Mortgage fraud doubles in 2009
The 2000s were a decade of fraud, according to KPMG Forensic’s Fraud Barometer, with mortgage fraud doubling in 2009.
There were 31 cases worth £77m in the year, compared to 10 cases worth just £3.7m in 2007 and 25 cases worth £36m in 2008.
Some cases involved organised rings, such as one case of alleged commercial mortgage fraud in which six people were charged with selling properties between one another in a number of back-to-back deals at inflated prices.
Others involved individual applicants, such as one North East man who was charged with 16 different offences relating to mortgage loan application fraud, totalling over £700,000.
KPMG predicts that increasing amounts of mortgage fraud will come to light in the wake of the end of the property boom and as lenders increasingly scrutinise their mortgage books and reclassify their mortgage asset portfolios.

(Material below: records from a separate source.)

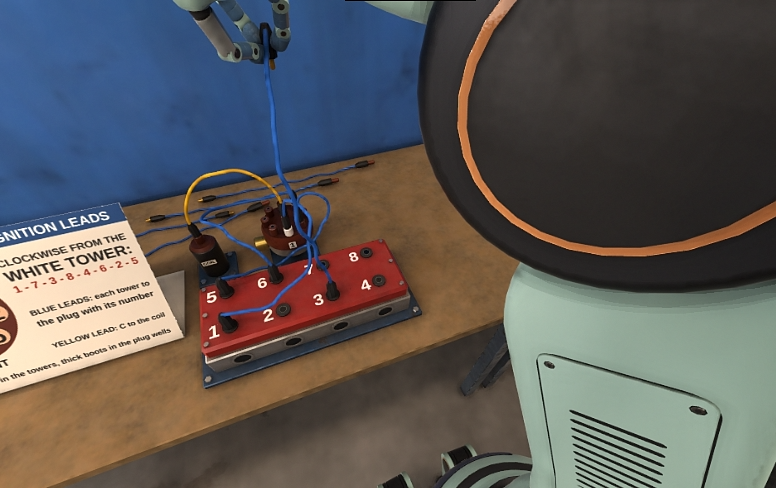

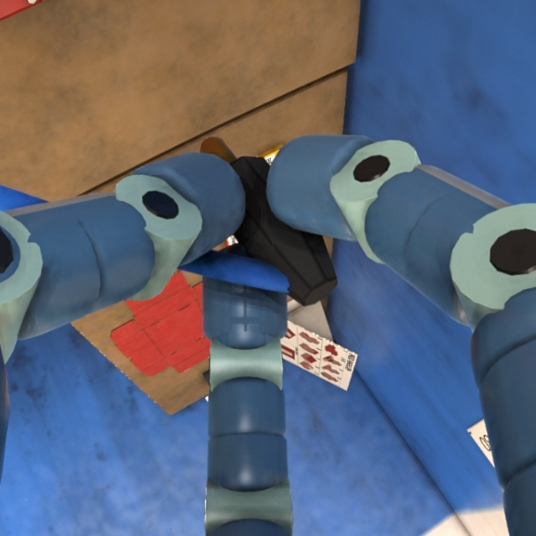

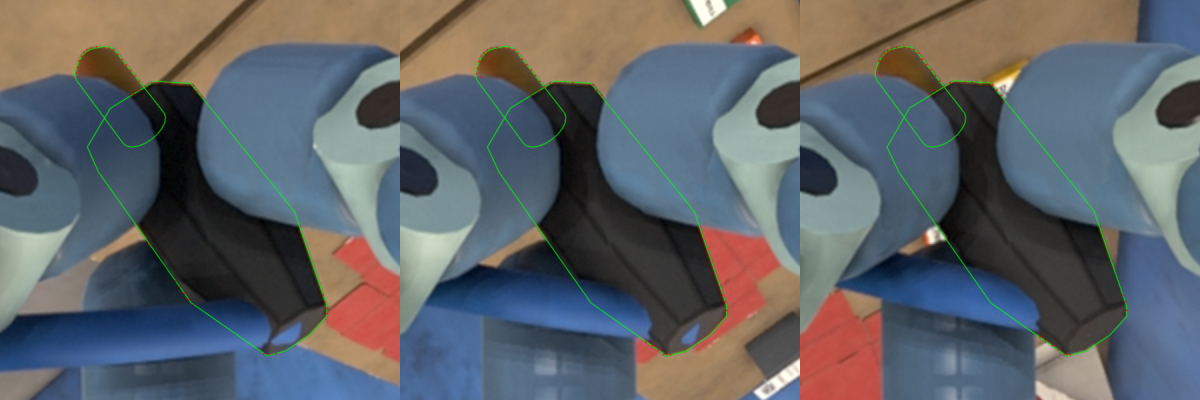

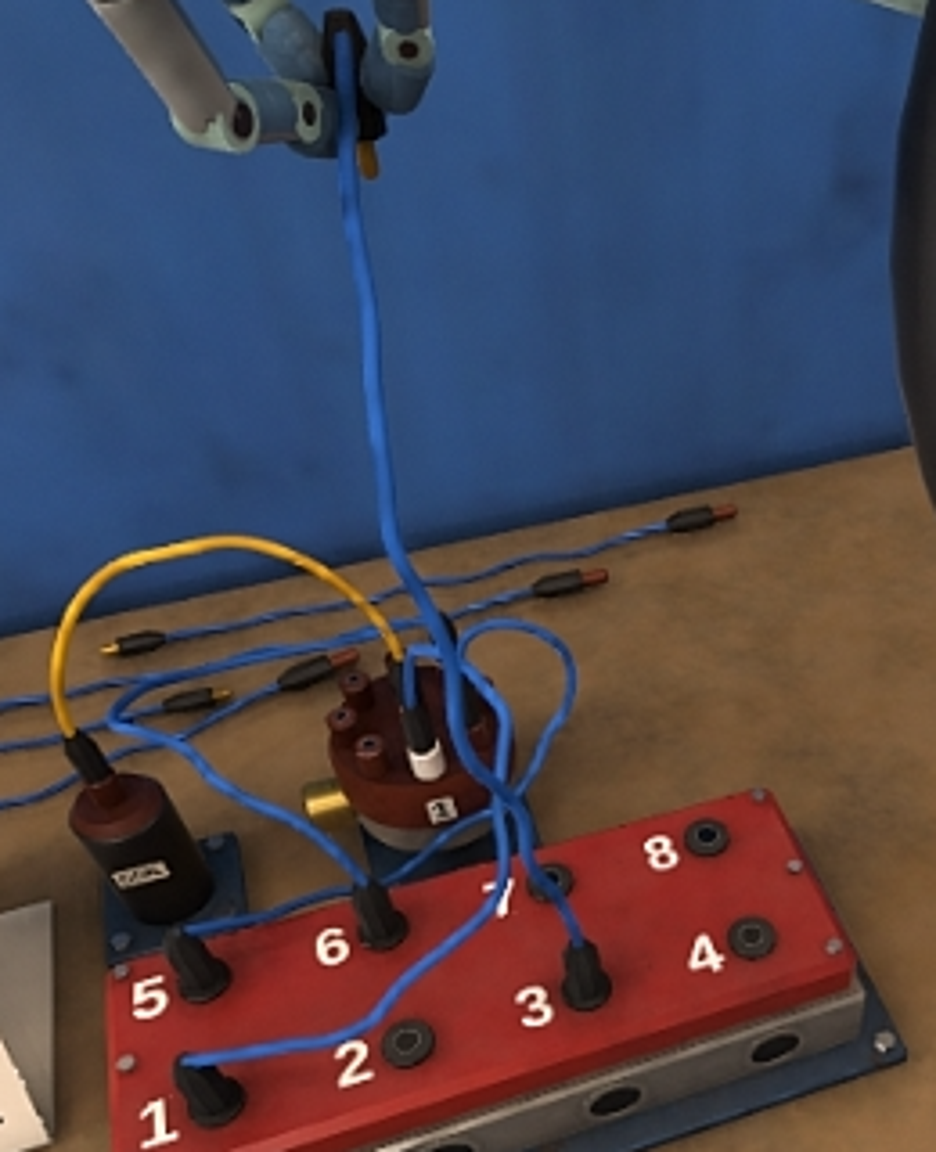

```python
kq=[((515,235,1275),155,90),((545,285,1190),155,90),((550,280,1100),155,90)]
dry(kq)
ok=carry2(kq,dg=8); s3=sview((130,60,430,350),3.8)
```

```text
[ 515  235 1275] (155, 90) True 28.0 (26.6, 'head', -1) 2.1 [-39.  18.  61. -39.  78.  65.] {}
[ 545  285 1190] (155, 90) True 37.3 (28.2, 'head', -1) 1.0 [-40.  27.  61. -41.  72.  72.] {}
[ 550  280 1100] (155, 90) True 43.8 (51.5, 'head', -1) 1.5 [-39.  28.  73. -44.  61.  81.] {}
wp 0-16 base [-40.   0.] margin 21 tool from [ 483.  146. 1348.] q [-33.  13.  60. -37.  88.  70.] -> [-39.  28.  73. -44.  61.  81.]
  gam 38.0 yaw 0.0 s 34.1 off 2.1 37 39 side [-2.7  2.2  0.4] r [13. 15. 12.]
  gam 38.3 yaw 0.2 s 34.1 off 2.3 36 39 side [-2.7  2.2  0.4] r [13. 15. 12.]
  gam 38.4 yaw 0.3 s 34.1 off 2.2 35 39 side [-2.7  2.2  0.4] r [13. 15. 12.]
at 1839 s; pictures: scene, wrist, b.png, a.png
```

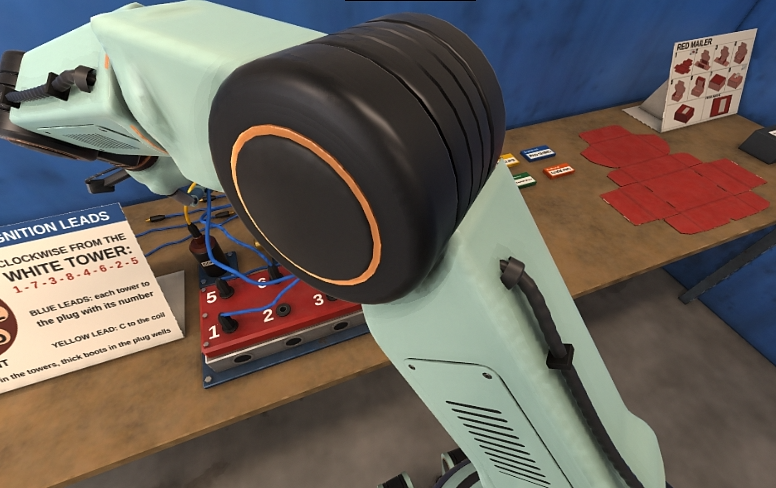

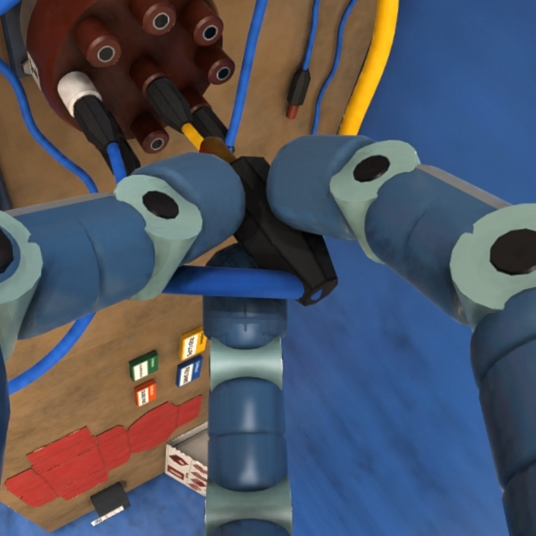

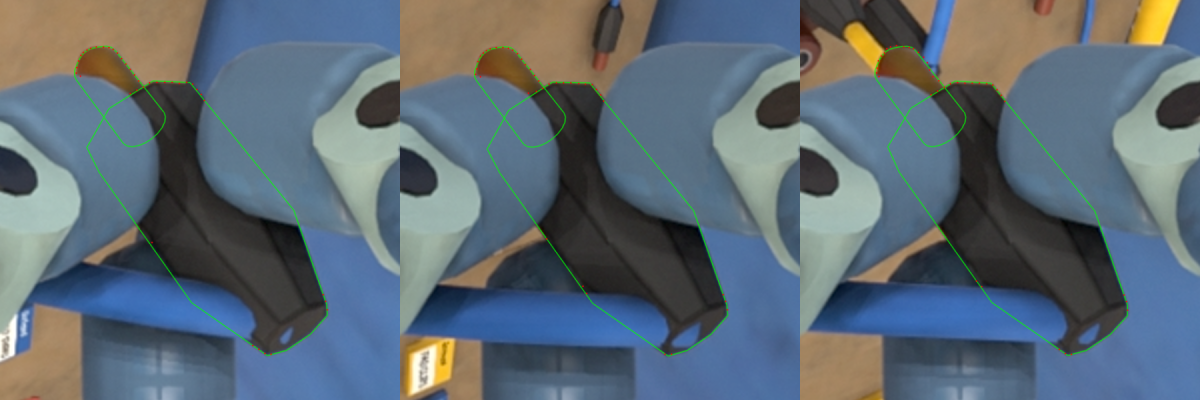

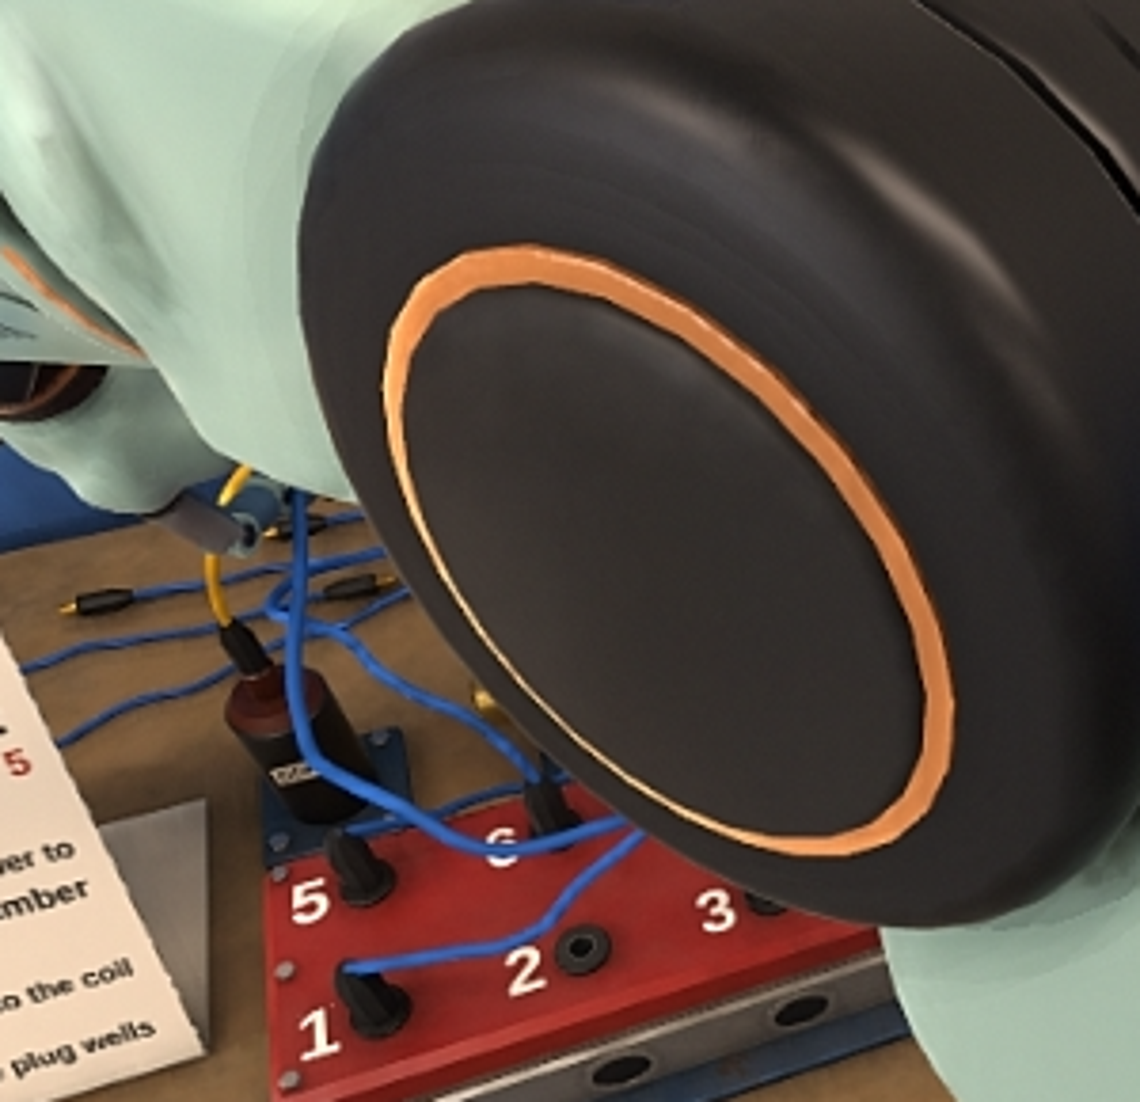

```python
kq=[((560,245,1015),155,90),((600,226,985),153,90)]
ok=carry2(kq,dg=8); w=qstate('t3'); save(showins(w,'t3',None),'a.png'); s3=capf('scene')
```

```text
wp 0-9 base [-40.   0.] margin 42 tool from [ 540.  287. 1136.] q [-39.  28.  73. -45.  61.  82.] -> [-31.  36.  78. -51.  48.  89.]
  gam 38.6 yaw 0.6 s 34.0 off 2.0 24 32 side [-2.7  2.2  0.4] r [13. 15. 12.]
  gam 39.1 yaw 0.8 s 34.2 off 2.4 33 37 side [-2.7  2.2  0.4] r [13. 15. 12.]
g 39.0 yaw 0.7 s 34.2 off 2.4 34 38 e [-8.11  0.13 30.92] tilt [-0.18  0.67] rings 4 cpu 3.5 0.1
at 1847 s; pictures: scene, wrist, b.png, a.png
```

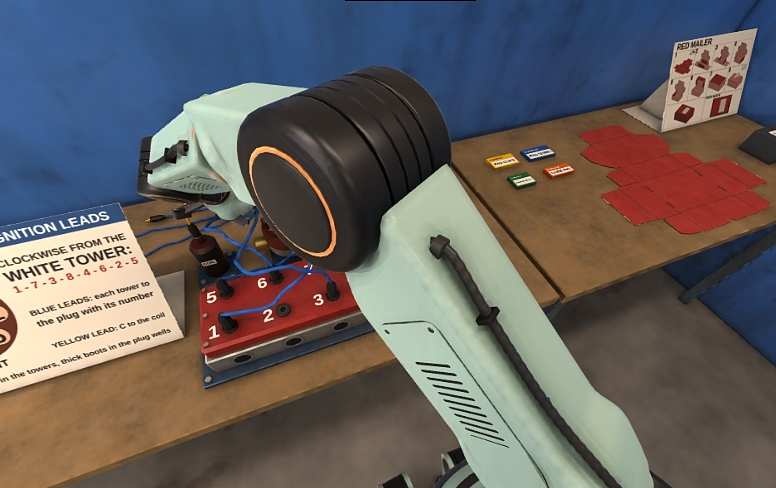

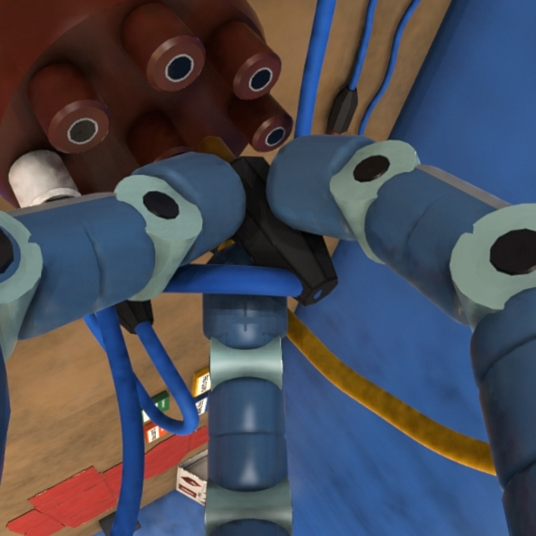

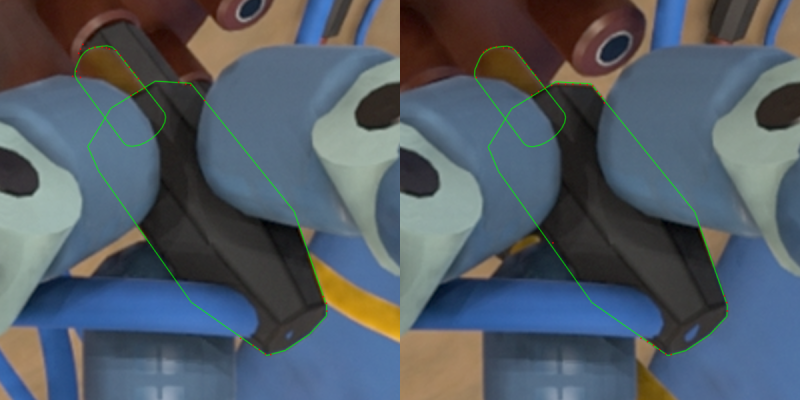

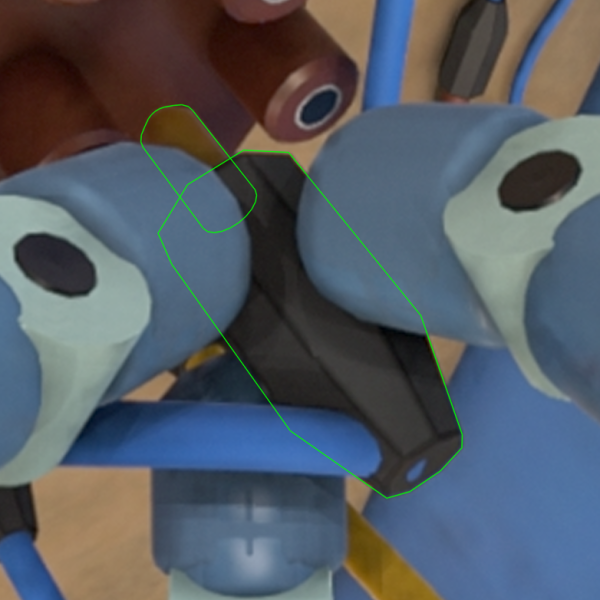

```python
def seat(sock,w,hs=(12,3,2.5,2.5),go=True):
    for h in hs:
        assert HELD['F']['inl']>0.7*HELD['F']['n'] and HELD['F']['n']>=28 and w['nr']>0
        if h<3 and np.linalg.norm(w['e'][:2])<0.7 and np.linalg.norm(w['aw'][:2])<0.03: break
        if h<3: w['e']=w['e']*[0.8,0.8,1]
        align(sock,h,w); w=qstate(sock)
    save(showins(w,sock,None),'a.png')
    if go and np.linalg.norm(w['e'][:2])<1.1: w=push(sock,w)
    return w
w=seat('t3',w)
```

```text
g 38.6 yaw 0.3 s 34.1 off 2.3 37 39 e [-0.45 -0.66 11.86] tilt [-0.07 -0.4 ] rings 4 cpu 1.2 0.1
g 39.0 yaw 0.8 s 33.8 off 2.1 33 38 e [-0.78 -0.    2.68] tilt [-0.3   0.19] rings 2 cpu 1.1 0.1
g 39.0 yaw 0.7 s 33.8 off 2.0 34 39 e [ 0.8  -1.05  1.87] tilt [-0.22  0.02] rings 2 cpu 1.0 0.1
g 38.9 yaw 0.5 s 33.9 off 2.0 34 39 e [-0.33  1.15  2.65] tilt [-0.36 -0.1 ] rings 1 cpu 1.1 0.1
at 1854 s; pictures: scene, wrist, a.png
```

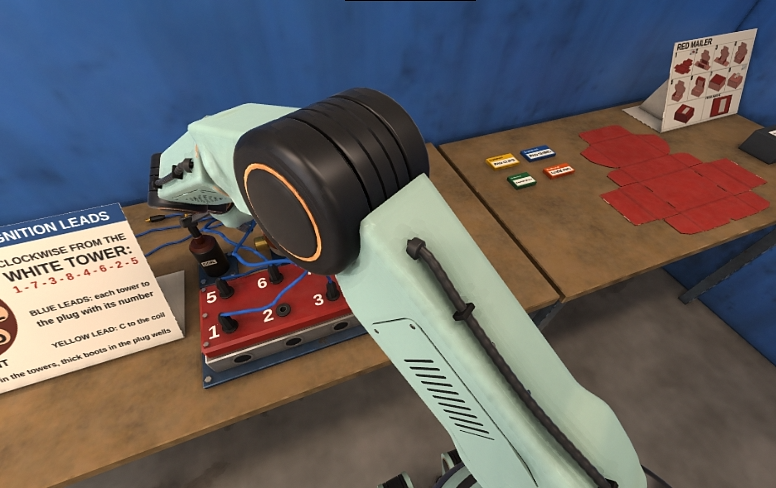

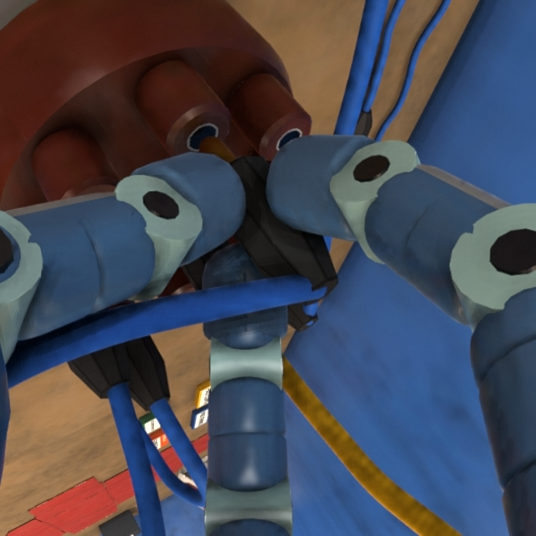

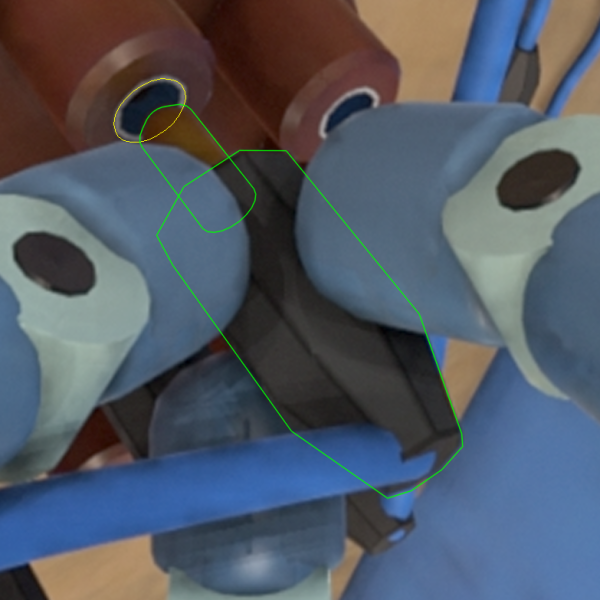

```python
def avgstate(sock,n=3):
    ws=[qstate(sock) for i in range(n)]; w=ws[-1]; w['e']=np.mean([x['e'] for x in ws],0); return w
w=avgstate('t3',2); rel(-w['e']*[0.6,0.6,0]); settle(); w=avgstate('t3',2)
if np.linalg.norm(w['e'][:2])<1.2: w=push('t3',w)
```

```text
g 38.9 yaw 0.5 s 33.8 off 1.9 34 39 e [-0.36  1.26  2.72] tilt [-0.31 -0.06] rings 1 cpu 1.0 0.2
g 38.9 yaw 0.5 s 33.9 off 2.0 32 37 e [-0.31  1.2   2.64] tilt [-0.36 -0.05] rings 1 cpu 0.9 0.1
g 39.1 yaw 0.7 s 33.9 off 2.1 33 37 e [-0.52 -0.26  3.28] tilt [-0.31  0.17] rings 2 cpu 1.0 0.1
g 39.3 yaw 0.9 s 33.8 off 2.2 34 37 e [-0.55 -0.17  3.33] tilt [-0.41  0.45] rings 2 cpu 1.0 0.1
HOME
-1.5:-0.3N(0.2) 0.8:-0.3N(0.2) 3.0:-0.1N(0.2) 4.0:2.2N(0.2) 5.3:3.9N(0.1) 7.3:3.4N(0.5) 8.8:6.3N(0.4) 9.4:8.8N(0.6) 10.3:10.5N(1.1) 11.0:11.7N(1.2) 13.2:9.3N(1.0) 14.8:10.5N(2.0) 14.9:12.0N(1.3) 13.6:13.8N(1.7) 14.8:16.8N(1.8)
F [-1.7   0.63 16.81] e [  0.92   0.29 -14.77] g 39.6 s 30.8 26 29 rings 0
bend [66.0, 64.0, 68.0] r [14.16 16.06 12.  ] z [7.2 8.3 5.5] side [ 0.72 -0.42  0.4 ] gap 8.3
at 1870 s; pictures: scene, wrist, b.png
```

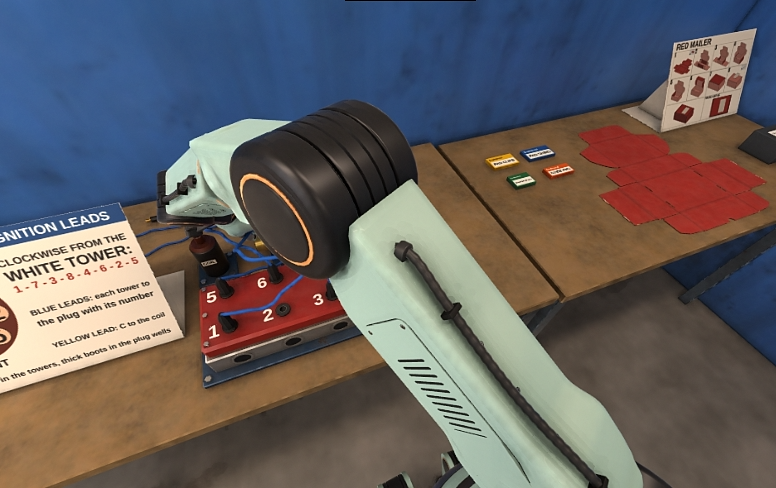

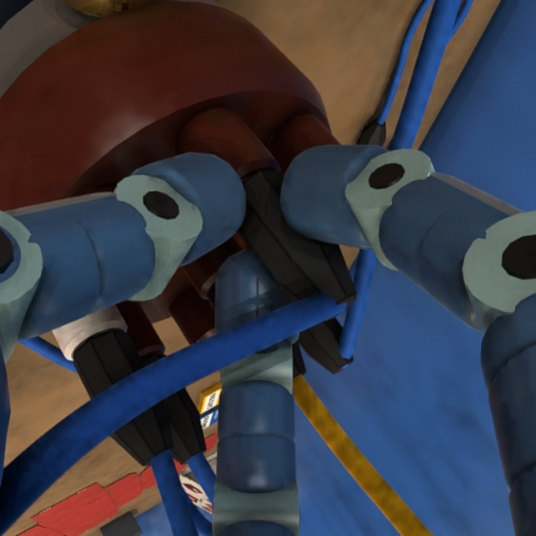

Overall fraud reached a peak in 2009 when a record £1.3bn of cases came to court.
This is the highest figure since KPMG began compiling data back in 1987. Taken together, the 2000s saw a major uplift in serious fraud cases compared to the 1990s – some 1750 cases of serious fraud where the charges are at a value of £100,000 or more came to court, compared to only 700 cases in the 1990s. Over £7bn of fraud was heard in Britain’s courts in the ‘Noughties’, compared to less than £5bn in the 1990s.
Hitesh Patel, partner at KPMG Forensic, says: “Britain appears to have a rising fraud problem, as is evident by looking at the steady increase through the last ten years. The last decade, I am afraid, could certainly be dubbed the ‘naughty Noughties’.
“The credit crunch will undoubtedly make the situation worse, and we are yet to see the full impact of it. The forecast therefore is: getting worse.